3. A Hard Day's Night [1964]
4. Beatles for Sale [1964]

From here on until The White Album The Beatles recorded onto four-track tape. Original UK vinyl releases were in both mono and stereo (with centred vocals). Released on the original 1987 CDs in mono. 2009 is the first time a stereo version has been made available on CD.

There's more dynamics in the stereo versions, due to the clarity of the new equalisation and bass boost. But the mono versions avoid the rather arbitrary panning of the instruments, which varies from tolerable to off-putting. I would have to come down on the side of mono. I think there's good reason these first four releases were originally in mono on CD.

5. Help! [1965]

Original UK vinyl releases in mono and stereo with centred vocals. This is one of two albums that were remastered in stereo by George Martin in 1987 for the initial CD release, primarily to clear up the sound and correct errors. 2009 is the first time the original 1965 stereo mix has been made available on CD (though, confusingly, it's on the mono CD). 2009 is also the first time the mono version has been released on CD.

Here the stereo version sounds like a veil has been pulled off the music, revealing it in new clarity. Some tracks benefit from this more than others with "Ticket To Ride" being quite incredible. Thanks to Martin's work in 1987 the panning of instruments is a lot more palatable. Stereo for this one.

6. Rubber Soul [1965]

Original releases in mono and stereo but with vocals in one channel. While there was no technical reason for this, George Martin was experimenting on this album with mono/stereo compatibility. Remastered for the 1987 CD release. 2009 is the first time the original 1965 stereo mix has been made available on CD (again, on the mono CD). 2009 is first time the mono version has been released on CD.

The remaster is again brighter and clearer but the mono version wins out in order to avoid the dreaded panned vocals. It is a terrible shame Martin did not mix this album the same way he did Help!, especially as many (not me) consider it the group's best work.

7. Revolver [1966]
Original UK vinyl releases in mono and stereo. 2009 is the first time the mono version has been made available available on CD.

This album has notable mix differences but overall the stereo mix is superior. Just listen to "And Your Bird Can Sing" and "She Said, She Said". They sound great! Stereo it is.

8. Sgt. Pepper's Lonely Hearts Club Band [1967]

Original UK vinyl releases in mono and stereo. 2009 is the first time the mono version has been made available on CD.

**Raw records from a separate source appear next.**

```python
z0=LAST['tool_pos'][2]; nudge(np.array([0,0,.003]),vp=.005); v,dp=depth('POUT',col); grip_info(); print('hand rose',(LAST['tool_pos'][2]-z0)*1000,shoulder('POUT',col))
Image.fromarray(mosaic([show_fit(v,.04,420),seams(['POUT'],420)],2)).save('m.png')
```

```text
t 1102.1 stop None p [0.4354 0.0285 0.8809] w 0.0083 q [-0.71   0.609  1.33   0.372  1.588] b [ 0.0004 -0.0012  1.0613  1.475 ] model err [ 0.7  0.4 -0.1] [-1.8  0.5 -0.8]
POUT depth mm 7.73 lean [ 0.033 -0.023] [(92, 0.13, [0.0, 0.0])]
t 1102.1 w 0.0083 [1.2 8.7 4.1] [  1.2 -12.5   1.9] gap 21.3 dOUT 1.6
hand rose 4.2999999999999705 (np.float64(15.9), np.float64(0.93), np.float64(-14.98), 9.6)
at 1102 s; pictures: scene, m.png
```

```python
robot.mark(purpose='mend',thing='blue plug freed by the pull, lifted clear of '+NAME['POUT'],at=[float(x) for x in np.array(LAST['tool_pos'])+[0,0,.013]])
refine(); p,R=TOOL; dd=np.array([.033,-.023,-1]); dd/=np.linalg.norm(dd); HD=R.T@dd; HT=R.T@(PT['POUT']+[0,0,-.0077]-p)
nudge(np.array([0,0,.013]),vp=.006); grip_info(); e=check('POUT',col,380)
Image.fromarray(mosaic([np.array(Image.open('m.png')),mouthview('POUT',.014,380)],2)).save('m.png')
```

Now this is unexpected, but I guess I should have listened to George Martin. Much lauded as a watermark in record production, Sgt. Pepper's takes full advantage of the four track recorder, sub-mixing, automatic double tracking and other techniques, some invented for The Beatles in the first place. So one would expect the stereo master to be preferred, but it's not that simple. With their tracks dispersed into two channels both "Being For The Benefit Of Mr. Kite!" and "Good Morning, Good Morning" lose a good deal of their coherence. This is plainly apparent near the beginning of each track. The sound field simply falls apart.

In the stereo version of "Sgt. Pepper's Lonely Hearts Club Band (Reprise)" some of the effects in the intro are missing -- more than just a small change to me. "Lovely Rita" is pitched higher and sounds just wrong. "Lucy In The Sky With Diamonds" even has a noticeable vocal glitch at 1:32. I didn't get out my microscope or listen twenty times to hear these differences; they were plain on the first listen.

On the other hand "A Day in the Life" benefits from the stereo spacing that abstracts the vocals from the rest of the instrumentation; what is often undesirable works here, since the song is supposed to be trippy. Good use is made of stereo; for example the vocals shift channels and effects as the song progresses. If I had to guess I'd say they spent half the day mixing this one song for stereo and did the other dozen after their tea break.

And oh yes, both versions have the original locked groove track.

Conclusion: You need to hear both mixes. But many songs are as good or better in mono.

9. Magical Mystery Tour [1967]

Original UK vinyl releases in mono and stereo (though some tracks were only fake stereo). 2009 is the first time the mono version is available on CD.

Again, the mono versions are more coherent and work better as pure "songs". But the stereo versions let imagination fly on what was The Beatles most fantastical recordings; I would not want to be without these. Stereo wins.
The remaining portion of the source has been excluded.